Ich kannte ihn schon länger, er war in meiner Parallelklasse. Süß war der schon mit dreizehn, damals schwärmte ich mal sehr für ihn, aber als ich ihn eines Tages mit seiner Mutter im Freibad traf und er sich von seiner Mutter nach dem Schwimmen abtrocknen ließ, hatte Olli erst mal verschissen.

Wir hatten zwar immer Kontakt, gingen in der großen Pause auf dem Schulhof zusammen rum oder standen bei den Großen in der Raucherecke an der Aula, aber das war alles mehr so kumpelmäßig.

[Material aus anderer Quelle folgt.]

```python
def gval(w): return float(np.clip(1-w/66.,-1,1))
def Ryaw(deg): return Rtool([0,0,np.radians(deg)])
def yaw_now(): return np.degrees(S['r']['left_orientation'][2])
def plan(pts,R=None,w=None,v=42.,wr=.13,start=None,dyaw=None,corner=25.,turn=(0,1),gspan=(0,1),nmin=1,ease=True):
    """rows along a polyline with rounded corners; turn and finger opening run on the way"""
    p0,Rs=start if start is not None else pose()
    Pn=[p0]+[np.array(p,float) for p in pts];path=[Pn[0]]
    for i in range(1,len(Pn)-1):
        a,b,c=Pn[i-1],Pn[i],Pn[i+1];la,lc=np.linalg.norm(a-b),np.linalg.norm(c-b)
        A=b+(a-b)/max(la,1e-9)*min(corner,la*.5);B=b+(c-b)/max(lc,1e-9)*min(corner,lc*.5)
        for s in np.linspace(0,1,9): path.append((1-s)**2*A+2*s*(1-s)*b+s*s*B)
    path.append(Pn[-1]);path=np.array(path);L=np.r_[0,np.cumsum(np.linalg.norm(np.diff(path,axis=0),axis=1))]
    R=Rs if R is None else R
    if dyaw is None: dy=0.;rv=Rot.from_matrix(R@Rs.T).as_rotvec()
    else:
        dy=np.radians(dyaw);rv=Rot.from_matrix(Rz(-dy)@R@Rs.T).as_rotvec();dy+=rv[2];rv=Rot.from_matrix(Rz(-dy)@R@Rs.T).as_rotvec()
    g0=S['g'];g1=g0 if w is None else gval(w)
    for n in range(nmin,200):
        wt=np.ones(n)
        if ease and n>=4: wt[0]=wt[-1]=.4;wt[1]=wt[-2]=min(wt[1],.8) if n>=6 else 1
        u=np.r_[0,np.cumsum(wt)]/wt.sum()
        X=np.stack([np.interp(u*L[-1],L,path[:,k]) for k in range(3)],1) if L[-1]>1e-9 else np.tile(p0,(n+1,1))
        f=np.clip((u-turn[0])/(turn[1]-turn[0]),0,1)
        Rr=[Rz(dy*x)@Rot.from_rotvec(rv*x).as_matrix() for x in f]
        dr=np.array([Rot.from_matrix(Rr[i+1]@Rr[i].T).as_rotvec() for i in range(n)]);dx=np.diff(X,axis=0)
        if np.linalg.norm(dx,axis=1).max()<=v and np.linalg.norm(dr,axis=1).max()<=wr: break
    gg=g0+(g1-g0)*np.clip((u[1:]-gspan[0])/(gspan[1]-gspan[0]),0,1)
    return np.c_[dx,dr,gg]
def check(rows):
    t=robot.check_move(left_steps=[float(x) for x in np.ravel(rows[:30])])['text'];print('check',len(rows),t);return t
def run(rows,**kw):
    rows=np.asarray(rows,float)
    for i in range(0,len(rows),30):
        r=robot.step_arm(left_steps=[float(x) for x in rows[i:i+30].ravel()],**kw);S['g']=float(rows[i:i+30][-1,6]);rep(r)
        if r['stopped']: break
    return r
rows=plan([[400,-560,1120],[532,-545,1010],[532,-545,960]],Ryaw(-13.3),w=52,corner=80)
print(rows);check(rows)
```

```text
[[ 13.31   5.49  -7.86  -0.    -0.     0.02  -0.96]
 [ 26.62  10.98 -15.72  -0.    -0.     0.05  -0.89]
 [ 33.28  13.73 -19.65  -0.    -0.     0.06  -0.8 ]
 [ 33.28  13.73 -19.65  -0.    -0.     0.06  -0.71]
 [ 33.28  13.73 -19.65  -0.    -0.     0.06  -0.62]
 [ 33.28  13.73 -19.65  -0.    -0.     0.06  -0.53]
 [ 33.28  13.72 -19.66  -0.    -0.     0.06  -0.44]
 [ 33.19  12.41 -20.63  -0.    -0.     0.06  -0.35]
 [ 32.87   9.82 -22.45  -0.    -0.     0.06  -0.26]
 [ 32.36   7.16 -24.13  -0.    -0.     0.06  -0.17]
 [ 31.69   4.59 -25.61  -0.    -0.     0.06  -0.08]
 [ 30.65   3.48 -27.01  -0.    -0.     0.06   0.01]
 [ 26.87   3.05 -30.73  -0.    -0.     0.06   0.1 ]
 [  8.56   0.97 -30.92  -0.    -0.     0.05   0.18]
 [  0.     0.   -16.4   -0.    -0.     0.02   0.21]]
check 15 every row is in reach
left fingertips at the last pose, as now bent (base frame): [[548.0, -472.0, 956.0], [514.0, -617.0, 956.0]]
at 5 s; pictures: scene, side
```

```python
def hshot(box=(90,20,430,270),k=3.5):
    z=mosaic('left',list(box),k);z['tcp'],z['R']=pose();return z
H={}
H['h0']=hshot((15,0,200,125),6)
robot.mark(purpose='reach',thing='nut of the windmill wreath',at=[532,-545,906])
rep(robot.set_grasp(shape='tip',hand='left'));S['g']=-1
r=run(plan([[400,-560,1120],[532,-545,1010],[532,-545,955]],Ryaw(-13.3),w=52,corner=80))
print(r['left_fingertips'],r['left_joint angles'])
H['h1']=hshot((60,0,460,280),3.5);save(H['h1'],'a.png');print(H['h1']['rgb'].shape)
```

Als Olli in der Klinik von Dr. Henkel die Mandeln rauskriegte, das muss Anfang 1976 gewesen sein, habe ihn besucht. Komisch war das, einen Klassenkameraden im gestreiften Pölter und Socken im Bett zu sehen, auf dem Nachtisch Tritop und Graninisaft und Babyrosen mit Freesien und stapelweise Fix- und Foxi-Hefte. Da kam Olli mir ein bisschen unreif vor. Aber er war auch süß, irgendwie kuschelig, weil er so ruhig war und so schön lächelte.

Im Februar hatte Olli Geburtstag, er wurde sechzehn.

Er lud mich zu seiner Fete ein. Zuhause gab es ein furchtbares Theater, weil meine Mutter meinte, ich wäre erst fünfzehn und müsste mich weiß Gott nicht nachts auf Orgien rumtreiben, und das mit fremden Männern und in irgendwelchen Kellern.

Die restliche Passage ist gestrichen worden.